Overriding and Disabling Defaults

Default plugins can be controlled per-agent using the default_plugins: option with a map keyed by state key:

# Disable identity state (keep thread)
use Jido.Agent,
  name: "minimal",
  default_plugins: %{__identity__: false}

# Replace with custom module
use Jido.Agent,
  name: "custom",
  default_plugins: %{__identity__: MyApp.CustomIdentityPlugin}

# Replace with custom module and config
use Jido.Agent,
  name: "configured",
  default_plugins: %{__identity__: {MyApp.CustomIdentityPlugin, %{profile: %{age: 10}}}}

# Replace memory while preserving the canonical :__memory__ state key
use Jido.Agent,
  name: "persistent_memory",
  default_plugins: %{__memory__: {MyApp.PersistentMemoryPlugin, %{store: MyApp.Store}}}

# Disable memory (keep others)
use Jido.Agent,
  name: "no_memory",
  default_plugins: %{__memory__: false}

# Disable all defaults
use Jido.Agent,
  name: "bare",
  default_plugins: false

Note: default_plugins: only controls built-in defaults.

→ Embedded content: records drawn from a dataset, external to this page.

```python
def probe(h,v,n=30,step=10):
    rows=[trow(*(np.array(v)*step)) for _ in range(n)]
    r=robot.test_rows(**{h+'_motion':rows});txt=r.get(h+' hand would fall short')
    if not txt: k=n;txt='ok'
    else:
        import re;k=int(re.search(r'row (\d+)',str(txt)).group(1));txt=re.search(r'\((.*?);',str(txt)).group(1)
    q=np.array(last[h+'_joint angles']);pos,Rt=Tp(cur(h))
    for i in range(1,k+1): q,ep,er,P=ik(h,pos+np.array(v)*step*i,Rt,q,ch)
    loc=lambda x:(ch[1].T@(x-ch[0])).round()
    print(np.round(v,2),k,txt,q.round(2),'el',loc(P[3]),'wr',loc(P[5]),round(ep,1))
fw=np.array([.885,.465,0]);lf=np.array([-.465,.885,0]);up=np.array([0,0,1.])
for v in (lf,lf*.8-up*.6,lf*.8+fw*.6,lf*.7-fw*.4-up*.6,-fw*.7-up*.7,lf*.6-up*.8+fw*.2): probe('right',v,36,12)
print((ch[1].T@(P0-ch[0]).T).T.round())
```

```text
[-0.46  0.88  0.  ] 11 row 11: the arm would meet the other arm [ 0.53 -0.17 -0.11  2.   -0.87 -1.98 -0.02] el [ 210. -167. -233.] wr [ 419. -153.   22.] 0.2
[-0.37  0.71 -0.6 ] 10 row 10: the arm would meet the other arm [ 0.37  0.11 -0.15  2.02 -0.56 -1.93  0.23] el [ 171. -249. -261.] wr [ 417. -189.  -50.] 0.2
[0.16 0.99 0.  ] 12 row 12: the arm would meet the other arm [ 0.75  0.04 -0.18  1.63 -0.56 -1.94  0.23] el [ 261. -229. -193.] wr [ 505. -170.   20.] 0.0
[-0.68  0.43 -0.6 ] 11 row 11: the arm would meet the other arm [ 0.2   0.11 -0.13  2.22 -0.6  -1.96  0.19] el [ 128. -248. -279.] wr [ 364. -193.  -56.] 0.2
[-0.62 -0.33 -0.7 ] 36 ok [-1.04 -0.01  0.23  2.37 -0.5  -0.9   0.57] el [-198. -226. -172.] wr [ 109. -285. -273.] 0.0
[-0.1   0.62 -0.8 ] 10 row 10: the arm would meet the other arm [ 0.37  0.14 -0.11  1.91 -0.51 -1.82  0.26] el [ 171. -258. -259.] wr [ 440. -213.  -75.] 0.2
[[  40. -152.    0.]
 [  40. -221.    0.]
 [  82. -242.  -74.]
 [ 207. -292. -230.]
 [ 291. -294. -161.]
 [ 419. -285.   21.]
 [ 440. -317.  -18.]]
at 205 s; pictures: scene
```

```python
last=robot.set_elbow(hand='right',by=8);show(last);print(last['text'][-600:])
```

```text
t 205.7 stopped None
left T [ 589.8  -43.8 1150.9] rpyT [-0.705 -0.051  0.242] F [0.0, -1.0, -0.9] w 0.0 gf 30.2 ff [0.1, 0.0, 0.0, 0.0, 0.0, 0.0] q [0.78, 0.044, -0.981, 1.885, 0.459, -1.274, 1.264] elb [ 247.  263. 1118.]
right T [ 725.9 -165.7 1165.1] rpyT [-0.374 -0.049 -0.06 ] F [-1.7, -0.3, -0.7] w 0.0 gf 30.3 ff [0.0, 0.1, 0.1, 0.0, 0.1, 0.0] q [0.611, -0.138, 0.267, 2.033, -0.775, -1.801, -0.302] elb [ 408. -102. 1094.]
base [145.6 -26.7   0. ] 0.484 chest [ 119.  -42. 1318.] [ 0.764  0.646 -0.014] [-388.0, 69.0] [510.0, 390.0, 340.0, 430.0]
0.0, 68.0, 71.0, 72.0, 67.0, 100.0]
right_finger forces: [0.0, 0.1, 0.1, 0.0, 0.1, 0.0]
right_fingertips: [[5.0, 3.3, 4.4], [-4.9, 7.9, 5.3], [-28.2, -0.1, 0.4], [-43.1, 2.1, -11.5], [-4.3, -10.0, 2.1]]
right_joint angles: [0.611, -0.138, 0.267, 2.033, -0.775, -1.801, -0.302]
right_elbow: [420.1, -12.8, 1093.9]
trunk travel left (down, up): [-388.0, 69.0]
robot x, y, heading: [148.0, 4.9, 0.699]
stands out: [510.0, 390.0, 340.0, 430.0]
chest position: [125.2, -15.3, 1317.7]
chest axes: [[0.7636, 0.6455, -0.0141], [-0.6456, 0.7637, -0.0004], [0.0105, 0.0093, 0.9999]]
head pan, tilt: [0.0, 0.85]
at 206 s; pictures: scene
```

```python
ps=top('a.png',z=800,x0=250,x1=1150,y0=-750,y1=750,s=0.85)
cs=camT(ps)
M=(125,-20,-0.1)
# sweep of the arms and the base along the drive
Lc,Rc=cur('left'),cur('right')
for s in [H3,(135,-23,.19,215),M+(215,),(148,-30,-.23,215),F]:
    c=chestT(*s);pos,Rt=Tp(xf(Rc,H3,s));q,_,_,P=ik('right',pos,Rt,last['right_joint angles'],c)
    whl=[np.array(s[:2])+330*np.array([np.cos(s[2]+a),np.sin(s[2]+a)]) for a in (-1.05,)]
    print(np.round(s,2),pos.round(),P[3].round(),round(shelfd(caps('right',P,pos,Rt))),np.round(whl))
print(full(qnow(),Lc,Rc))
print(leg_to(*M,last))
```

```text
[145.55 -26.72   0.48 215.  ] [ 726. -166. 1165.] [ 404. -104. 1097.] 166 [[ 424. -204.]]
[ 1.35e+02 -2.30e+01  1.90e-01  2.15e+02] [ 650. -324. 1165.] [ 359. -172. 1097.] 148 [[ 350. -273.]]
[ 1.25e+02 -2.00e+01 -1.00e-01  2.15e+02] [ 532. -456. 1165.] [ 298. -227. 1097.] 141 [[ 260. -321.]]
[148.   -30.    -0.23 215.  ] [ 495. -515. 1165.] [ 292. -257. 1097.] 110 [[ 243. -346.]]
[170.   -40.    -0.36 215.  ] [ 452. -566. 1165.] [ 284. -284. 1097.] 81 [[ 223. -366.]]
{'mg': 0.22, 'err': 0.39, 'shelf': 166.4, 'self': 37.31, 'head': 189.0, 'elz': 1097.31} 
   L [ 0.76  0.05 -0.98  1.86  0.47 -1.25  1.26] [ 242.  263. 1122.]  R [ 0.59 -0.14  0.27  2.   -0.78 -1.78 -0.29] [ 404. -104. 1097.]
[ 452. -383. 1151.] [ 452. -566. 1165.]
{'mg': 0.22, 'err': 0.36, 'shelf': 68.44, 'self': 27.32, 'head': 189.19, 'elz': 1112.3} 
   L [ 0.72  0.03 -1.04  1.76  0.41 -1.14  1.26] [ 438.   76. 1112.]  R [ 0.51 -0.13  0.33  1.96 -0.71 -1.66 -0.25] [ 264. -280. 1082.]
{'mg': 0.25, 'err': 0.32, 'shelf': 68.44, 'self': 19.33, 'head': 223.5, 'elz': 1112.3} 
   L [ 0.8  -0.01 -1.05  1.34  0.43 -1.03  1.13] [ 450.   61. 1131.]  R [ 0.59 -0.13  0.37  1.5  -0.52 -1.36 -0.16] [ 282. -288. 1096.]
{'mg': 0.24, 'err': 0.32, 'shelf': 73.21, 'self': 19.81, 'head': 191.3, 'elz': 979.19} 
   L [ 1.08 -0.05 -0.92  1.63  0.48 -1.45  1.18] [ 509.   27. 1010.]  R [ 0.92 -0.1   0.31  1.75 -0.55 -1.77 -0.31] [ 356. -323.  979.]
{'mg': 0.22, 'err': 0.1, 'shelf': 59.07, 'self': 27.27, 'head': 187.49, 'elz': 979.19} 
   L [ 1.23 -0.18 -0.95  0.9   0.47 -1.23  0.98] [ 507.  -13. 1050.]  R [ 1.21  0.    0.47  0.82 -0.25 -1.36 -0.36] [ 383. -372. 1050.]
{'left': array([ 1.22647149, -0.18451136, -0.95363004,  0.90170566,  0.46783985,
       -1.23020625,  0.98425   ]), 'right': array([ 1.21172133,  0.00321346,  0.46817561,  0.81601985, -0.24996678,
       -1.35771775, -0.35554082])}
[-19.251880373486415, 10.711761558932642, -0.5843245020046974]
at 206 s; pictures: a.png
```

To add new plugins, use the plugins: option.

For pod-wrapped agents, the reserved :__pod__ plugin can be replaced but should not be disabled. See Pods for the pod-specific contract.

See Also

See Jido.Plugin moduledoc for complete API reference and advanced patterns.

AI-powered plugins: For LLM-integrated plugins, see the jido_ai documentation.